UC San Francisco researchers have linked alcohol addiction to the release of endorphins in the human brain, marking the first time these feel-good chemicals were directly related to alcohol use in Homo sapiens.

Shedding light on the substance’s addictive character, the results revealed that heavy drinkers respond to intoxication with more positive feelings than control subjects who do not drink heavily.

According to UCSF assistant professor of neurology Jennifer Mitchell, the release of endorphins have never been proven as the result of positive emotions that result from drinking alcohol, despite years of common assumption that such a link exists.

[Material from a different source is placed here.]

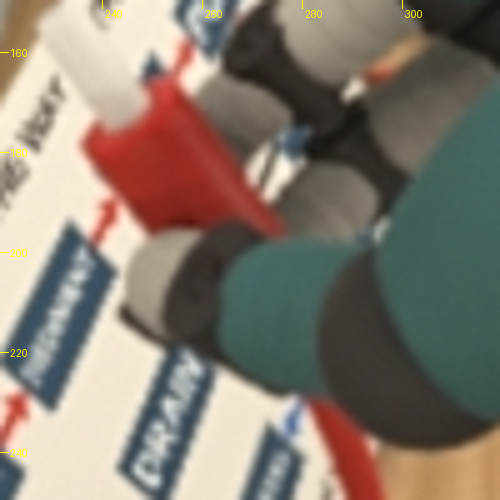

“[The research] proves this thing that people have speculated about for 30 years — endorphin release does indeed occur following alcohol consumption,” Mitchell said. “Endorphins make you feel good and we have a tendency to repeat those behaviors that make us feel good. It’s plausible that the endorphin release is leading people to drink.”

UCSF professor of neurology Howard Fields, the study’s co-author, said its groundbreaking findings may lead to new and more innovative forms of treatment for alcoholism while also lessening its related social stigma.

“What I’d like to see is that people begin to think of heavy drinking as a medical problem as opposed to a weakness in moral fiber,” Fields said. “It’s a biological problem.”

Mitchell said it can also lead to improvements on Naltrexone, a drug which is currently used to treat alcohol addiction.

“The long-term goal is to develop these therapeutic treatments,” Mitchell said. “The shorter goal is to take Naltrexone as our litmus test and better it, through reverse engineering and [make] it specific enough that when people take it, they have the beneficial effects of the drug but not the side effects.”

On college campuses, alcohol abuse is an especially prevalent issue since it plays a major role in students’ social activities, Fields said.

“[UCSB is] a college where a lot of people begin to drink heavily and there’s peer pressure among certain groups of college students to actually try to drink a lot and they do. I know that that happens at Santa Barbara,” Fields said. “That’s the point at which early education and early intervention might be able to prevent people from going on and having a more serious alcohol problem.”